Supply cuts by oil producers are having an impact on petrol prices, potentially boosting inflation.

Supply cuts by oil producers are having an impact on petrol prices, potentially boosting inflation. Photo: Getty

Motorists are forking out well over $2 a litre for fuel in parts of the country due to spiking oil prices and a weakening Australian dollar.

In some corners of the nation, petrol prices have overtaken the highs of last year after the conflict in Ukraine sent prices soaring.

Average prices in Sydney have hit $2.20 a litre for unleaded petrol, according to Compare the Market data – a whisper above the $2.18 a litre average reached during the peak last year.

Volatility in global oil markets is underpinning higher petrol and diesel prices in Australia, with the Brent oil futures lifting above $US93 a barrel late last week.

This was the highest level reached by the key oil benchmark since November 2022.

Commonwealth Bank commodities expert Vivek Dhar said supply cuts by major oil producers were keeping upward pressure on prices, with the latest data showing global stockpiles were already starting to decline sharply.

He said both Saudi Arabia and Russia had extended their supply and export cuts through to the end of the year against expectations they would ease in October.

Mr Dhar said oil prices above $US100 a barrel were not unthinkable in the second half of 2023 under these conditions but stockpiles would need to fall as rapidly in September as in August for that to eventuate.

He said elevated refining margins and a weaker Australian dollar were also feeding into the higher cost of petrol and diesel in Australia.

“A weaker Australian dollar looms as a threat in coming months if China’s economic data surprises on the downside and iron ore prices retreat materially,” the analyst wrote in a note.

Higher fuel prices could also complicate the Reserve Bank’s task of returning inflation to its two-to-three per cent target range.

AMP economist Shane Oliver said fuel prices would amount to a direct boost to inflation numbers and would likely worry Australia’s central bank.

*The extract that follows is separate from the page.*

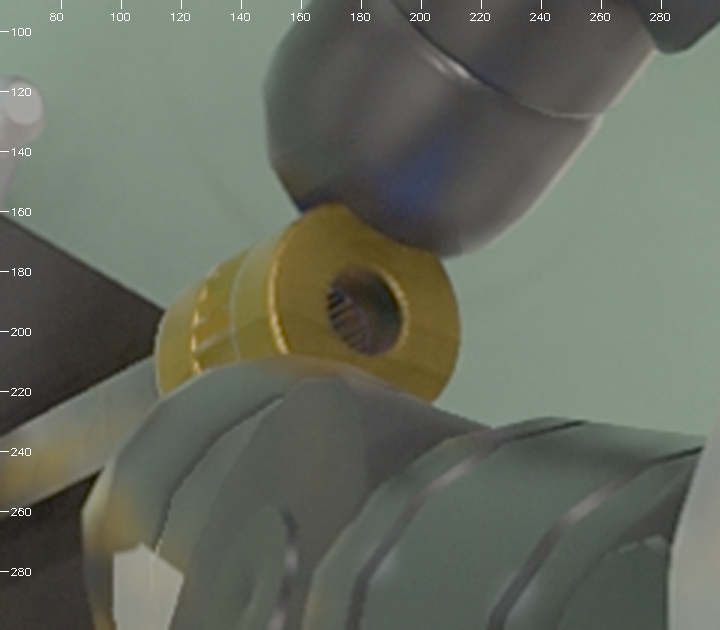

But he said it would be unlikely to trigger another interest rate hike in isolation.

Dr Oliver said the latest fuel price hike was hitting the economy at a very different time than when the conflict in Ukraine triggered a surge last year.

He said the surge in prices last year was from a much lower base and came alongside supply shortfalls and growing demand for just about everything.

“This time around it is a bit different, the magnitude of the increase isn’t as pronounced and everything else isn’t also going up,” he told AAP.

Paired with a weakening consumer sector, high fuel prices may act as a “tax on spending” and help weigh on economic activity.

With households tightening their belts, Dr Oliver said the retailers may not be in a position to pass on higher transport as readily as last year.

He also said an extra $10 a week in fuel costs would amount to another hit to household budgets at a time when mortgage holders were already enduring painful increases in their repayments.